These exemptions are, however, subject to certain conditions – for instance, PTE 77-3 requires (among other things) that the plan get as favorable a deal with respect to in-house funds as other (non-plan) shareholders. And some of the financial services company litigation includes allegations by plaintiffs that, e.g., one of these conditions has not been satisfied and that therefore the in-house plan investment constitutes (non-exempt) prohibited self-dealing.

In Wildman, “the amended complaint alleges American Century introduced a lower-cost share class for several of its funds and that share class was available to other employer-sponsored plans, but Defendants failed to timely convert Plan assets to this lower-cost share class.” The court, in denying defendants’ motion to dismiss on this claim, found that that allegation was sufficient to raise an issue of fact about whether American Century had complied with the requirements of PTE 77-3.

Fiduciaries of financial services company in-house plans that use proprietary products/services will want to familiarize themselves with available exemptions and assure themselves that all necessary requirements have been met.

Other companies (non-financial services companies) will generally not have this issue – that is, they generally will not be providing investment or recordkeeping services to their plan. (Some companies may bill certain direct expenses to the plan.

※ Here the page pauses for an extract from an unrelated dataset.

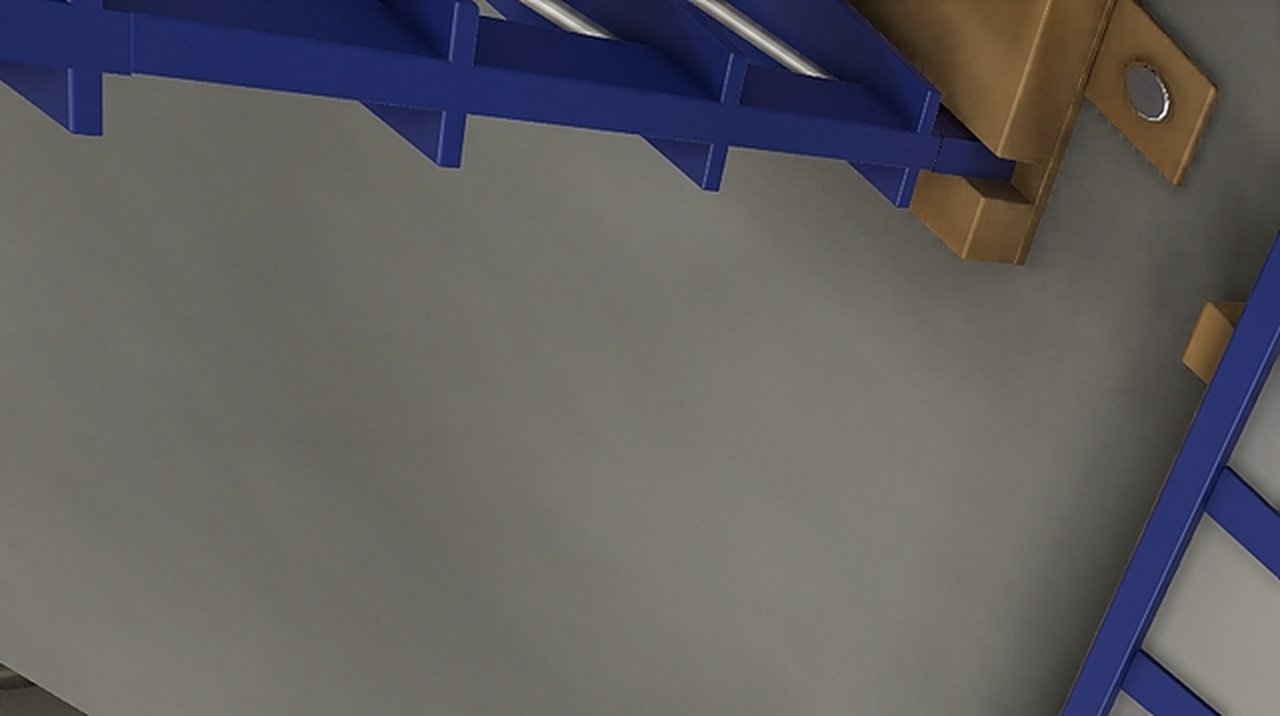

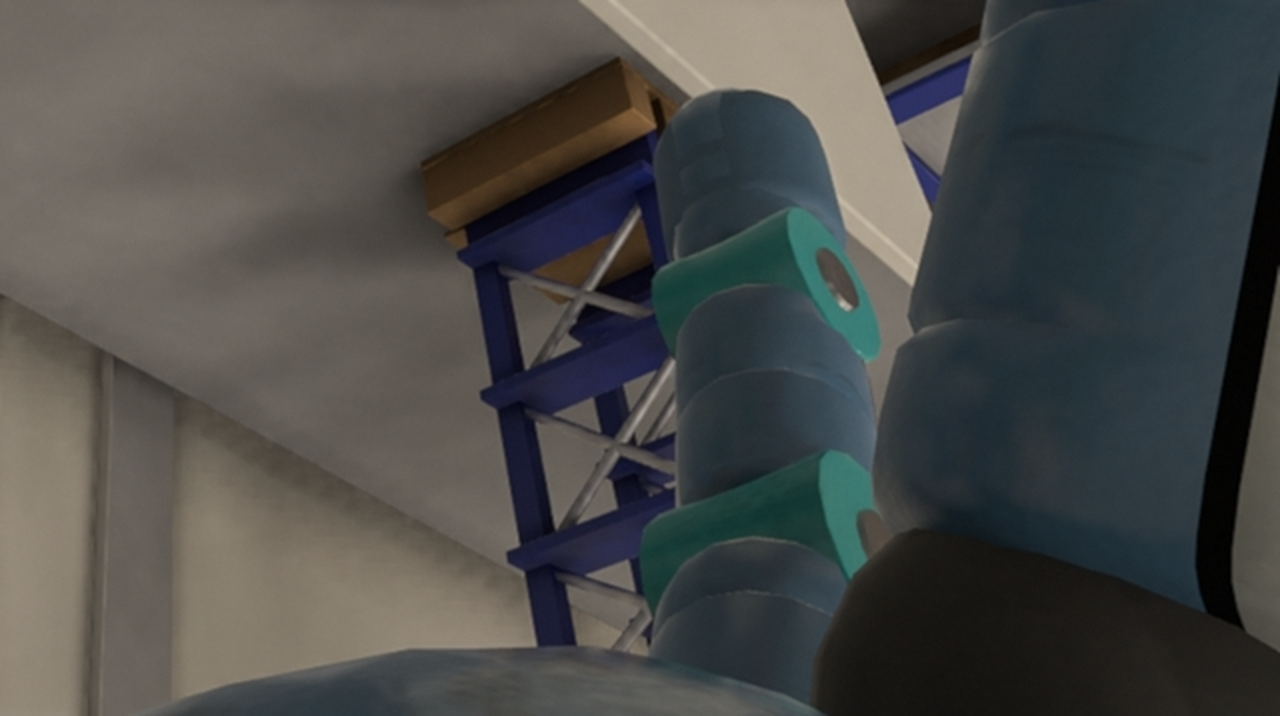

In a follow-on article we will discuss that issue.)

Critically, though – even if there is an exemption available for the ERISA prohibited transaction presented by the use of proprietary funds or services – plan fiduciaries must still meet ERISA’s general loyalty and prudence standards. And as we’ll see, plan fiduciaries of in-house plans are, if anything, more vulnerable to those sorts of claims than “regular” plan fiduciaries.

Breach of duties of loyalty and prudence issue

Those familiar with 401(k) plan fee cases brought against non-financial services companies will already be aware of the sorts of loyalty and prudence claims raised by plaintiffs in the in-house funds cases (see our article Fee litigation – sponsor fiduciary vulnerabilities).

Generally, these cases involve either or both of: claims that plan recordkeeping fees are high relative to what plans of comparable size pay; and claims that investment fees are high relative to allegedly “identical” or “comparable” funds.

Recordkeeping fees

As we have discussed in prior articles, the former claim, with respect to recordkeeping fees, has generally been easier for plaintiffs to credibly allege. Some courts are prepared to regard recordkeeping fees as to some extent generic and to judge whether plan fiduciaries acted prudently by comparing fees paid by the defendant plan to fees paid by other, similarly sized plans. The classic case on this issue is Tussey v. ABB, in which the court, in finding that plan fiduciaries had violated their duty to prudently “shop” for recordkeeping services, accepted plaintiffs’ comparison of the fees paid by the ABB plan with the (lower) fees paid by a 401(k) plan for Texas state employees.

Another typical feature of these claims: the defendant plan often pays for recordkeeping with an assets-under-management revenue sharing arrangement which is then compared to an alleged “standard” per-participant recordkeeping fee.

Thus, in Wildman, plaintiffs claimed that:

Tussey appeal decided by Eighth CircuitBased on … the Plan’s investments, the nature of the administrative services provided, and the Plan’s participant level (roughly 2,000 to 2,300 during the statutory time period), and the recordkeeping market, the outside limit of a reasonable recordkeeping fee for the Plan from 2010 to the present would have been between $50 and $60 per participant. … But the [revenue sharing-based] recordkeeping fees paid by the Plan greatly exceeded this amount.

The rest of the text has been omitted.